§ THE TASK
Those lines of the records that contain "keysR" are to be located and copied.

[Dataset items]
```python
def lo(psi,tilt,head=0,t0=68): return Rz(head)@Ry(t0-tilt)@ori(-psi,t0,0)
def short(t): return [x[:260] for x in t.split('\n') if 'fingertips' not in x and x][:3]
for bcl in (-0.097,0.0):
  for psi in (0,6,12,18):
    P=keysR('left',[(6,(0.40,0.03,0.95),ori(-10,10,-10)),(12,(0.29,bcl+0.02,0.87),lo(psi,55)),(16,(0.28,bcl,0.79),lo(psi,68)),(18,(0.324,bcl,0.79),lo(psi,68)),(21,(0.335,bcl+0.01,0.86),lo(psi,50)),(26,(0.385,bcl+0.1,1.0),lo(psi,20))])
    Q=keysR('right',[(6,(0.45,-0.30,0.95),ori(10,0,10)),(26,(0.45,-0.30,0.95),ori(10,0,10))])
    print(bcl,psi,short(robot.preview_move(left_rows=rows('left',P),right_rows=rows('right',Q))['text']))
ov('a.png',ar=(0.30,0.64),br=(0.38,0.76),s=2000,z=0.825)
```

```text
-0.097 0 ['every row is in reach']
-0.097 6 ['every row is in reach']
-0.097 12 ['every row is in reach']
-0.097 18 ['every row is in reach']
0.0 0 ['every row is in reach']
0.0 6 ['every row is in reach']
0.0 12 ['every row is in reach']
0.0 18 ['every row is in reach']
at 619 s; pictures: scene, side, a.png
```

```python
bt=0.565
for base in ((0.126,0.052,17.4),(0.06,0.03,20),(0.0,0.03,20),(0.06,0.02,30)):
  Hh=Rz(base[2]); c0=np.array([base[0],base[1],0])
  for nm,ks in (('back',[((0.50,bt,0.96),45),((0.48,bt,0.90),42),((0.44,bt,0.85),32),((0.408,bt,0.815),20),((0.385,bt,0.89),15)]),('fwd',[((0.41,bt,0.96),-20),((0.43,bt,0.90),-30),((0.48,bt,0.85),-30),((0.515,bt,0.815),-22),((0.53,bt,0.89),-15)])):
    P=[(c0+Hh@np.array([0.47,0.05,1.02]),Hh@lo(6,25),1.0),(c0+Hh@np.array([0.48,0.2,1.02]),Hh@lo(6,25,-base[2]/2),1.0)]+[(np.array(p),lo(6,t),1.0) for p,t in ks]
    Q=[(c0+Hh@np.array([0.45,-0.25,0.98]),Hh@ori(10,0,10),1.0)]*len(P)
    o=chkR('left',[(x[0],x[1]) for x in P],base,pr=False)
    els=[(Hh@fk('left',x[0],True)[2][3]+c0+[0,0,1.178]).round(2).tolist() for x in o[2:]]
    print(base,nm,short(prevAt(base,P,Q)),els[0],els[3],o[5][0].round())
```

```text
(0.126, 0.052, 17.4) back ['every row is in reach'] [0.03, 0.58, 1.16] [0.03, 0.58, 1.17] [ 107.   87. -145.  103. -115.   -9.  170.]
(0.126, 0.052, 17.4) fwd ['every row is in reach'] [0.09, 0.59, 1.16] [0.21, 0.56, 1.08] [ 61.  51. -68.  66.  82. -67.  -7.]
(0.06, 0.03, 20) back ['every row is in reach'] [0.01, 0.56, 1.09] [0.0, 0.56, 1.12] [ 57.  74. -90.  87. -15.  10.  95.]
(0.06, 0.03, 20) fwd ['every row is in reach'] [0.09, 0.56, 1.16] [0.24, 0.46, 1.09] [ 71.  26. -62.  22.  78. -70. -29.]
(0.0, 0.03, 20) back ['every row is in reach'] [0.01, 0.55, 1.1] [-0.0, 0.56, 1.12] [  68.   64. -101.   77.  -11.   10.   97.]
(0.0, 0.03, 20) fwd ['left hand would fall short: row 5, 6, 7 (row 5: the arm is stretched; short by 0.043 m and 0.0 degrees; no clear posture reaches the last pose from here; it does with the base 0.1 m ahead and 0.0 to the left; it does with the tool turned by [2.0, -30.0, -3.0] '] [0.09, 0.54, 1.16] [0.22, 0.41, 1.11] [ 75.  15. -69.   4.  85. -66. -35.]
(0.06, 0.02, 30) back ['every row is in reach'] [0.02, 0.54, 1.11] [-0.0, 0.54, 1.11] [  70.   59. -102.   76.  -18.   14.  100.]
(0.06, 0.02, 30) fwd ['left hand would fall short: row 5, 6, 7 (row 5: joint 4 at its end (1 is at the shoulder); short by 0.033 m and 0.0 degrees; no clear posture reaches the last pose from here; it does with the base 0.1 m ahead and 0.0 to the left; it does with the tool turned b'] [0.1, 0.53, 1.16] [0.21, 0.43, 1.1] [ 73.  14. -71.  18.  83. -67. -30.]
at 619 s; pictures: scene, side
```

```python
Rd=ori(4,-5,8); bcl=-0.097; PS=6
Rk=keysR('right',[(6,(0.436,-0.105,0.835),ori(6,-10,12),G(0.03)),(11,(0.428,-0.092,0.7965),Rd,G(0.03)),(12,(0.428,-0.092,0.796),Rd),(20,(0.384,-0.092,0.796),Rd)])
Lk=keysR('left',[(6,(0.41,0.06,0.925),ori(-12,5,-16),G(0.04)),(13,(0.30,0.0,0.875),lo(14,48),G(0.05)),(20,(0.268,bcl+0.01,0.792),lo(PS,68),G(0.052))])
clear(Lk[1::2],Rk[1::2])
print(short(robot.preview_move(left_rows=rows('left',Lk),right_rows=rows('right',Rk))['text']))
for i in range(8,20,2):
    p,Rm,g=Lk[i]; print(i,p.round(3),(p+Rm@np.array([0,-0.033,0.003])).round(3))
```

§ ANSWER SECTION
    P=keysR('left',[(6,(0.40,0.03,0.95),ori(-10,10,-10)),(12,(0.29,bcl+0.02,0.87),lo(psi,55)),(16,(0.28,bcl,0.79),lo(psi,68)),(18,(0.324,bcl,0.79),lo(psi,68)),(21,(0.335,bcl+0.01,0.86),lo(psi,50)),(26,(0.385,bcl+0.1,1.0),lo(psi,20))])
    Q=keysR('right',[(6,(0.45,-0.30,0.95),ori(10,0,10)),(26,(0.45,-0.30,0.95),ori(10,0,10))])
Rk=keysR('right',[(6,(0.436,-0.105,0.835),ori(6,-10,12),G(0.03)),(11,(0.428,-0.092,0.7965),Rd,G(0.03)),(12,(0.428,-0.092,0.796),Rd),(20,(0.384,-0.092,0.796),Rd)])
Lk=keysR('left',[(6,(0.41,0.06,0.925),ori(-12,5,-16),G(0.04)),(13,(0.30,0.0,0.875),lo(14,48),G(0.05)),(20,(0.268,bcl+0.01,0.792),lo(PS,68),G(0.052))])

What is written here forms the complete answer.